Allow $A$ and $B$ to flip their coins $n$ times. Either one will be have more heads, or they will tie. Then $A$ is allowed to toss one more coin.

Let the probability that $A$ is has more heads be $p$, an unknown value. If $A$ does have more heads, this will still be so after one more toss (because $B$ cannot gain another head).

  • The probability that $A$ gets ahead when both toss $n$ coins, and wins after one more toss is: $p$

By symmetry whatever value is $p$, it is also the probability that $B$ is has more heads.   If this does happen, then $A$ cannot win with one more toss (because, at best, a tie will occur).

  • The probability that $A$ falls behind when both toss $n$ coins, and wins after one more toss is: $0$.

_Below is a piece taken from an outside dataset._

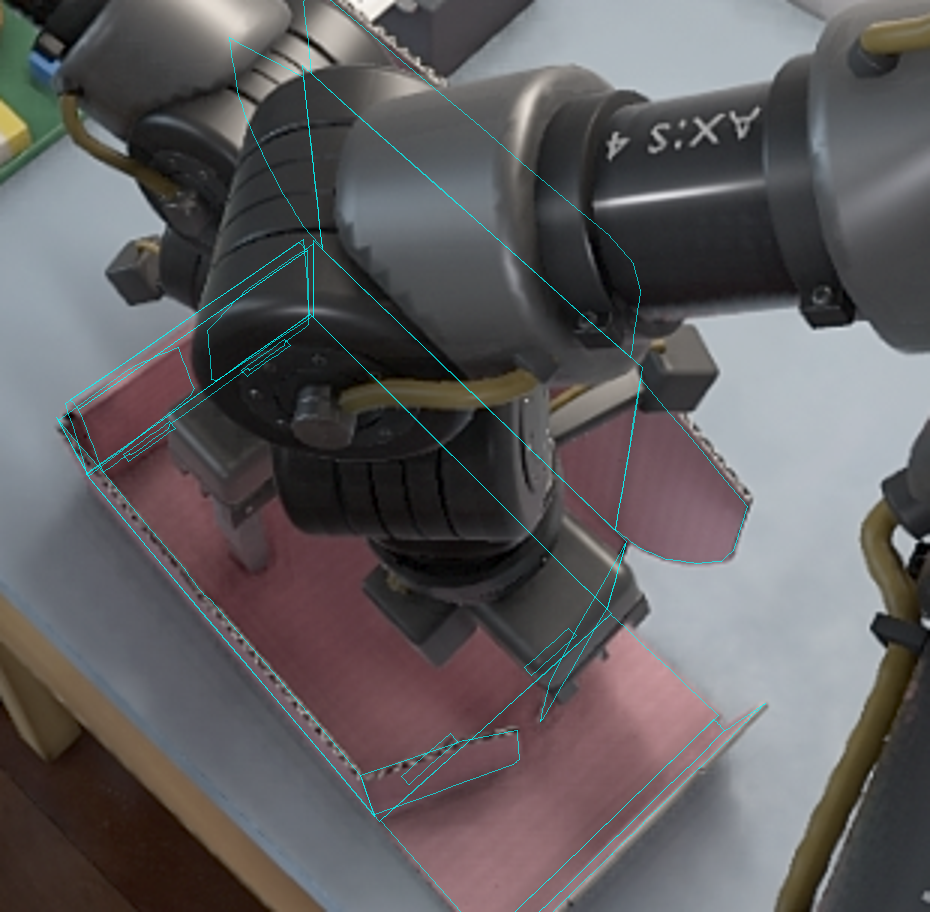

The probability that they are tied when both toss $n$ coins is $1-2p$, that is the probability that neither is ahead by then. If they are tied, then after $A$ throws one more toss, $A$ will have more heads with probability of $1/2$.

  • The probability that $A$ and $B$ are tied when both toss $n$ coins, and $A$ wins after one more toss is $\tfrac 12(1-2p)$

Thus the Total Probability that $A$ obtains more heads after tossing one more coin that $B$ is $\tfrac 12$

$$p+\tfrac 12(1-2p)~~=~~\tfrac 12$$


Remark: This symmetry only holds when the coins are unbiassed.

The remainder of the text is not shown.